Votre pièce rencontre, elle aussi, un joli succès. Heureuse ?
Cela fait trois ans que je tourne cette pièce. Bien sûr qu’on espère le succès, la rencontre avec le public mais ce qui est encore plus fort c’est de voir que le public est touché, ému par le propos. Il rit, il pleure. George Sand, ma vie, son oeuvre est un spectacle qui touche vraiment les gens par son approche de l’amour de la littérature, des femmes libres, des femmes qui s’inventent un destin.
J’aimerais faire beaucoup plus de scolaire mais il y a un truc que je ne m’explique pas entre l’éducation nationale et le théâtre. Les rares fois où des scolaires sont venues, les professeurs étaient fous de joie de voir qu’il était possible de parler de la littérature du 19ème en alliant profondeur et légèreté. Ce spectacle s’adresse vraiment à des jeunes de 16/18 ans. Je serais tellement heureuse que George Sand, ma vie, son oeuvre leur donne envie de lire, de penser, de comprendre combien le combat qu’a mené George Sand reste fondamental.
https://vimeo.com/167310260
Vous jouez en ce moment une toute nouvelle pièce qui met à l’honneur une autre femme de lettres : Françoise par Sagan.

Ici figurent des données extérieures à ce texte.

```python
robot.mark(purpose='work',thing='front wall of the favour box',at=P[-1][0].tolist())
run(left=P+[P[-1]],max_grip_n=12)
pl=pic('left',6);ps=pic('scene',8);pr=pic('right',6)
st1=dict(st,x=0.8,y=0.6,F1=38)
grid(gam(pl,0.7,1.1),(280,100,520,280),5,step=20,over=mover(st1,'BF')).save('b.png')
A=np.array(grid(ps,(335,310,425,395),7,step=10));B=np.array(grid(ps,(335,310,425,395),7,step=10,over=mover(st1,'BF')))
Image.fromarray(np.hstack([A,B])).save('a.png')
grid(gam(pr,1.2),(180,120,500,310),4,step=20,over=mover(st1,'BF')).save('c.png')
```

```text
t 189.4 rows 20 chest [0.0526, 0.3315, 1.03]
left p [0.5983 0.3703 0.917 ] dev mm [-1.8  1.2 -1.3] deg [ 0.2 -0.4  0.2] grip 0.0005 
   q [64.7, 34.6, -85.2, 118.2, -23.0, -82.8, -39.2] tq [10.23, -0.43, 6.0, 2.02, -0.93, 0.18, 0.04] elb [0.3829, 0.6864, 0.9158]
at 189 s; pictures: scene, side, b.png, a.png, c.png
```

La rencontre s’est faite grâce à Alex Lutz. Je ne renie rien traînait chez lui. C’est un montage des interviews de cette auteure de génie entre 1954 et 1992. Quelques mois plus tard, quelqu’un m’a offert le bouquin et je me suis dit qu’il y avait de quoi en faire une pièce de théâtre. J’ai travaillé le texte, coupé, sélectionné les passages qui me parlaient le plus. Ce qui est intéressant ici c’est que je disparais totalement derrière le personnage de Sagan. Et cela me plaît beaucoup de m’effacer ainsi. Je le joue en ce moment à Avignon après mon passage parisien.
Merci à Caroline Loeb pour ses réponses.